Ich bin gerade dabei in die Welt der E-Fahrzeuge einzutauchen. Ein für uns wesentlicher Aspekt ist es hin und wieder mit dem Wohnwagen in den Urlaub zu fahren. Das wird weder aufgegeben, noch wird es ein zweites Fahrzeug geben nur zum ab und zu den Anhänger zu ziehen.

Um herauszufinden, ob ein E-Fahrzeug dafür taugt habe ich von Tesla übers Wochenende ein Model X ausgeliehen.

Wir sind mit dem Model X 100D in Summe 950 km zum Gardasee und zurück gefahren. Der Verbrauch auf der Ebene liegt zwischen 37 und 38 kwh/100km. Am Arlbergpass (Pass, nicht Tunnel!) 120 kwh/100km im Bereich der höchsten Steigung mit Serpentinen auf einer Strecke von 10 km... Dafür bergab sogar ein paar kwh (niedriger einstelliger Bereich) rekuperiert.

Der Wagen war mit 6 Personen plus Gepäck besetzt, Geschwindigkeit immer 80 km/h wo möglich. Anhänger: Wohnwagen, Einachser, 2,5 m breit, knapp 8 Meter lang und Gewicht (gemessen) von 1680 kg.
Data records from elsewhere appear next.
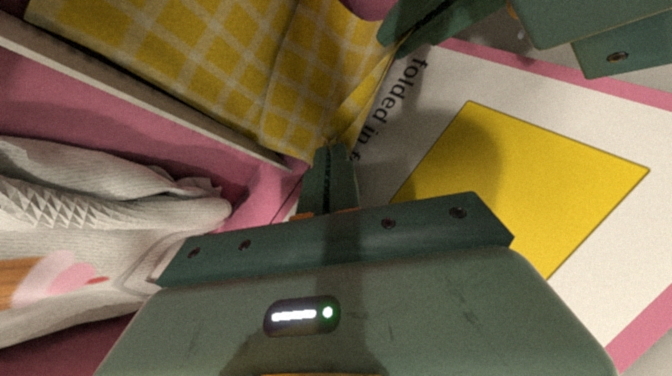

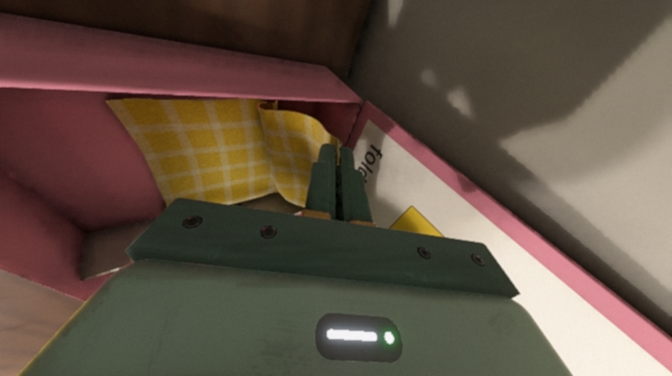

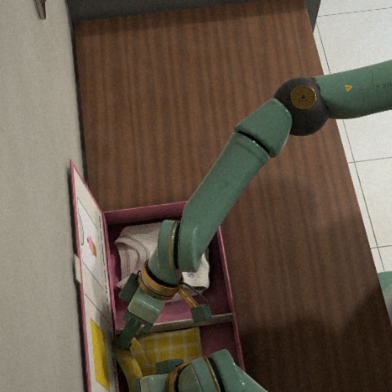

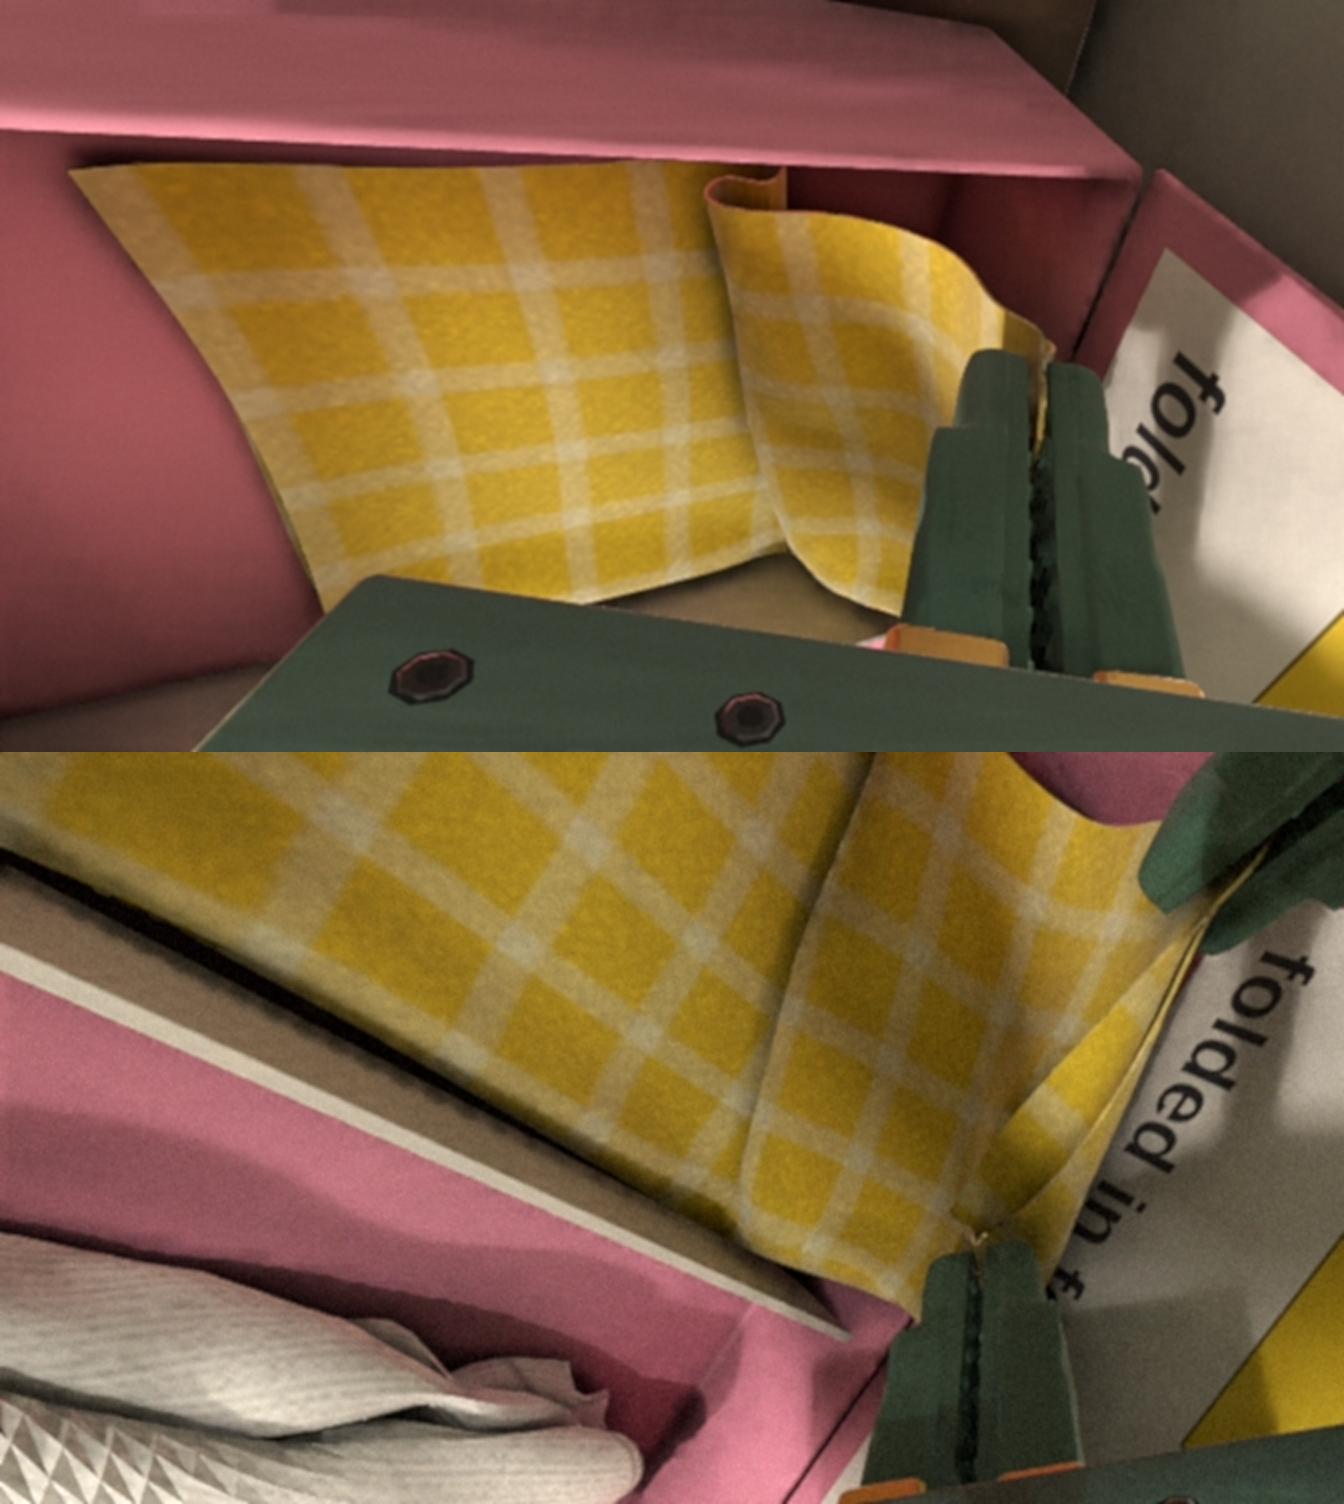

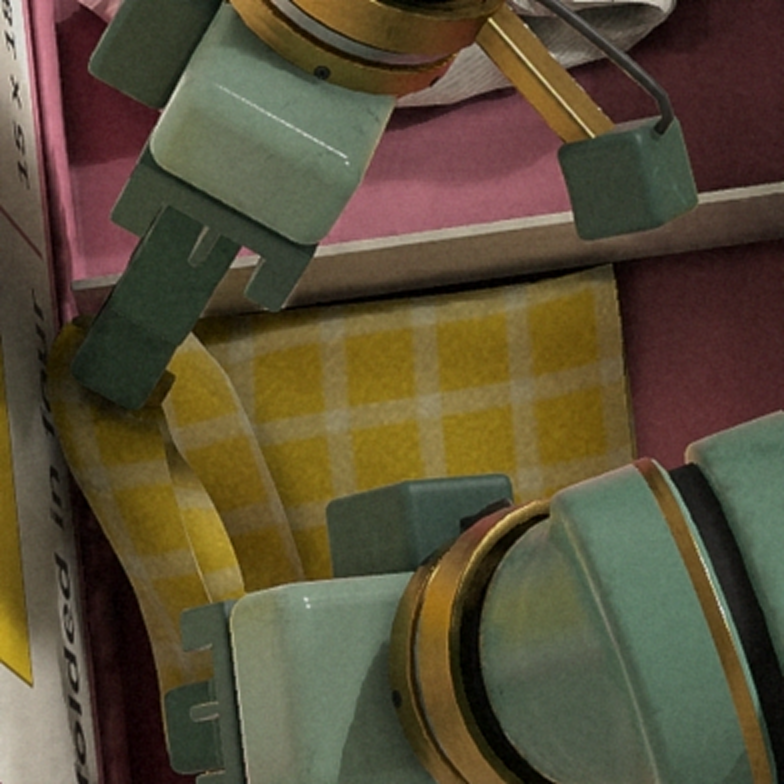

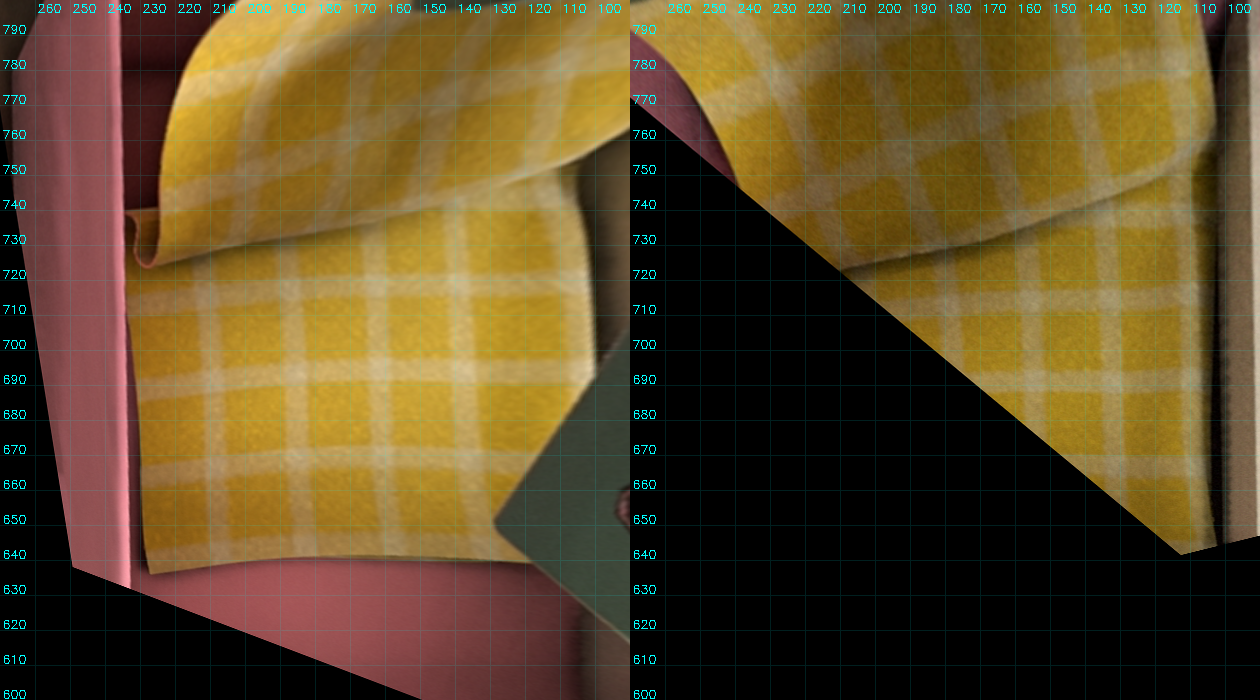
Wir sind sehr zufrieden, der Wagen ist auch mit Wohnwagen reisetauglich (und abartig schnell, hatte es einmal getestet, ca. 7 Sekunden bis 100 km/h ;), ich glaub die Deichsel ist jetzt länger als vorher).

Alle 2,5-3 Stunden an den Supercharger ist kein Problem, kurz Kaffee trinken, Kinder spielen lassen, was zu essen machen, was halt so auffällt auf einer normalen Fahrt mit dem Wohnwagen. Ja, das laden am Supercharger ist eine Einschränkung, da die nicht überall stehen. Aber UNS hat es nicht gestört. Wir wollen das Auto kaufen, ich will aber noch auf Audi warten. Wenn der Etron den Wagen ziehen darf ist er dank Flottenrabatt evtl. die rationalere Wahl. Der EQC kommt MIR zu spät auf den Markt, wollte eigentlich schon diesen Sommer den 3er BMW verkaufen...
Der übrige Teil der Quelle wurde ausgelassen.